Fiberglass and missteps

OK, that title might be premature, but I don’t think it will be. Let’s just say that my first attempt doing some micro filler work didn’t go so well.

First on the docket was picking up with the rudder light cutout area. Ripping off the peel ply revealed a nice new surface, but with a fair bit of overhang. It probably would have been a good idea to trim that glass a bit before it set, but oh well:

Next up, time to remove all that extra material on the edges and sand to roughly match the profile of the bottom. Since my intent was to cover all of this with micro, I also beveled the edges a bit and sanded off the gelcoat a little ways back. I figured I’d have my micro wrap around to the bevel a bit, and then it could all be sculpted to match later on:

It was somewhere along the line here that I started to think that I kinda jumped into the deep end in terms of glass work. The shape here is kind of complex, especially the small-radius inside curves where the upper/lower edges of the light flare meet the narrower main fairing shape. Even at this point I was thinking it might prove to be challenging to sand this back to a nice shape when everything was said and done.

Anyway, I also pulled off the vertical stab tip and examined the bonded-in balsa filler. My intent with this piece was to add some glass plies on the inside to reinforce the joint, and then use micro to fill out the area between the balsa and the actual tip end, which I could later sand down to match nicely with the rudder tip. I went after the plies first, and that part went fairly well, though working with that stuff in the tight confines was a bit fun. Might have been easier if I’d pre-wetted the glass like I did before, but for reasons I’m not sure about I decided to wet the glass in place.

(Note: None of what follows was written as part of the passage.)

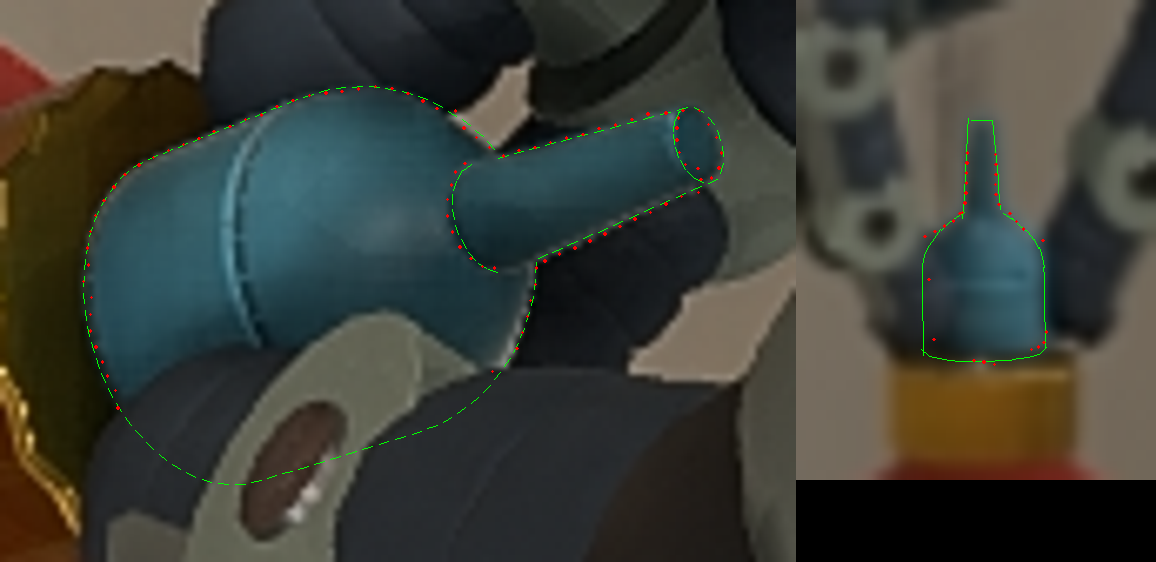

I almost decided to call it a night right there, but I really wanted to get the micro work done so I could have some cured stuff to work with for my next session. The first comical thing here came when I mixed up a couple pumps of epoxy and then started adding the micro balloons. I don’t yet have a good feel of the epoxy:balloons ratio, though some research after the fact suggests it’s about 1:4-5. The punchline here is that a single pump of epoxy and hardener would have been plenty, with two pumps the mixing cup was getting pretty full after a while. That may be why I decided I had a good dry mixture when, in reality, it needed more balloons.

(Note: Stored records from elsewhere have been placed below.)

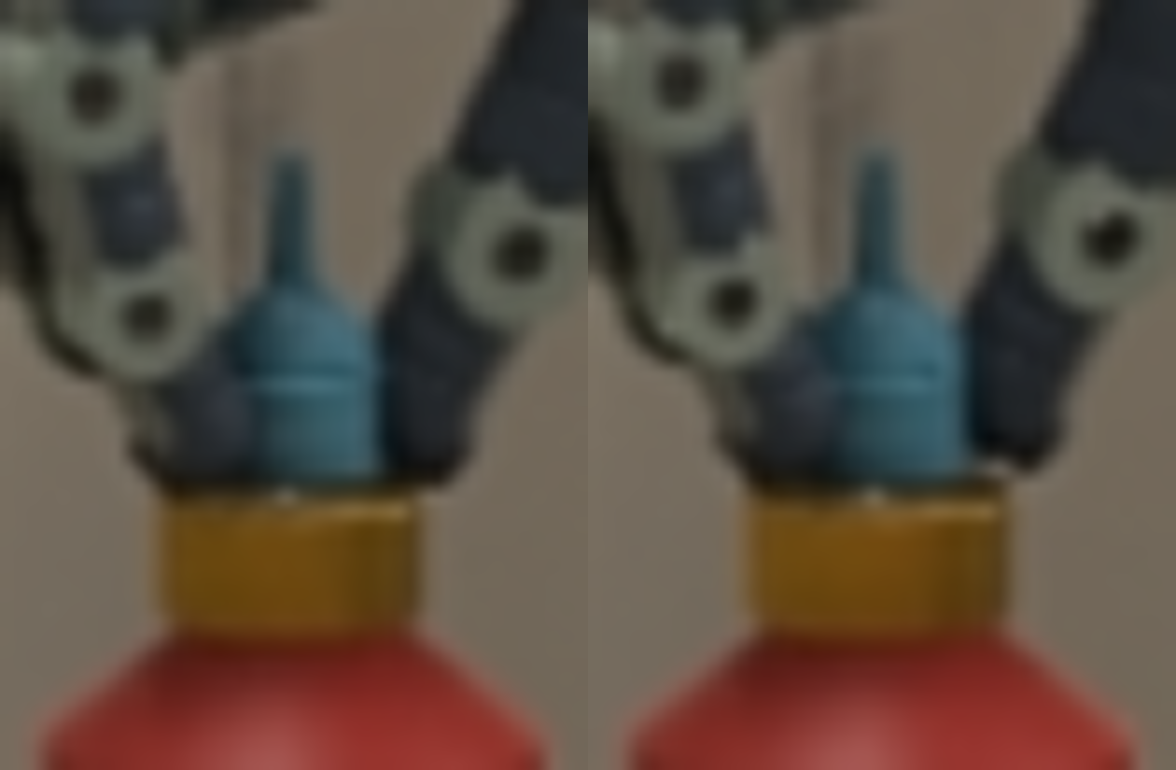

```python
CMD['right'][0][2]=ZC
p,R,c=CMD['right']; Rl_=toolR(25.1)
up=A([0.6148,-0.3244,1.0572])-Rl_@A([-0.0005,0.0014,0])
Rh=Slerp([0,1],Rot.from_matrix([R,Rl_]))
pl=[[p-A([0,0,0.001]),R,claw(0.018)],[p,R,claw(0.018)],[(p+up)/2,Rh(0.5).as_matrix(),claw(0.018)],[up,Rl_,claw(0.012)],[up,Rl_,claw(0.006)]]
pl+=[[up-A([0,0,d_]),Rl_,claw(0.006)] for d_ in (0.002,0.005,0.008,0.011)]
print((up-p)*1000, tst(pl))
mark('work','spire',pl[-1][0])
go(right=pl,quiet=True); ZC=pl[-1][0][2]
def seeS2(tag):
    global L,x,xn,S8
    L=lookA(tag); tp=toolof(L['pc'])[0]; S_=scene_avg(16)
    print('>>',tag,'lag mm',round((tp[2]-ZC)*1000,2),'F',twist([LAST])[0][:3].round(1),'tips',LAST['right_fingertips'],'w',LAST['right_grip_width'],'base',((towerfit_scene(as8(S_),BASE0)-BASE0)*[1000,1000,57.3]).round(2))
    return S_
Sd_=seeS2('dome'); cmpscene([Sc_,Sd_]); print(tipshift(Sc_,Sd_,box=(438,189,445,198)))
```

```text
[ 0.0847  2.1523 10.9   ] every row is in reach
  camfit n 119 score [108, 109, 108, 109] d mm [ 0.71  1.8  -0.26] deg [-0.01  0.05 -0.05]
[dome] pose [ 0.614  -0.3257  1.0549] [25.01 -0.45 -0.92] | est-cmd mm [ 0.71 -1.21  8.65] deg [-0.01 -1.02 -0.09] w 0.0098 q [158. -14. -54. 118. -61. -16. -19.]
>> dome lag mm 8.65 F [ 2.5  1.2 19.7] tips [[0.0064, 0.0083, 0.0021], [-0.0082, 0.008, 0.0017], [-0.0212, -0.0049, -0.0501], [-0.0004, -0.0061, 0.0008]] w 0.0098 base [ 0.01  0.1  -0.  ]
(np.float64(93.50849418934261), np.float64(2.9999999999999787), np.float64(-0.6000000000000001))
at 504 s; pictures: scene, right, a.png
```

Once I started applying the stuff, after a bit I started to think maybe it was slightly too wet, but it didn’t seem too bad. The main problem I ran into while working on the stab tip – where I started – was that the stuff really wanted to stick to the popsicle stick I was using, which made it hard to put the stuff where I wanted it. That may have been a poor choice of tool, in retrospect. Once I got the stab tip done, I stuck it in the vise with the open end up while I moved on to the rudder bottom. This was even more fun, trying to put a thin layer of micro on the light face, and then wrap it around the edges. Once again, the way the stuff was sticking to the stick made this pretty tough.

I was still thinking I was doing decent until I finished that and took a look at the stab tip. I hadn’t clamped it precisely straight up, and the micro had overflowed the downhill side. That was when I really realized I made the stuff too wet. I ended up creating a sort of dam around the open end of the tip with tape and plastic, then re-clamping it more perfectly vertical, so I hope that will end up mostly OK. The rudder bottom, on the other hand, I don’t really know of a way to control the flow there, so I’m probably going to end up with something disgusting here when it’s all said and done:

The other dumb thing I did was working on this in the evening during a cold snap. When I went to look up info on dry micro consistency, I also noticed warnings about the epoxy not curing right in low temperatures – and it was down in the 40s by the time I finished up. I set up my heat lamp on these two pieces, which will hopefully help, but who knows whether any of this work will be salvageable. Only time will tell.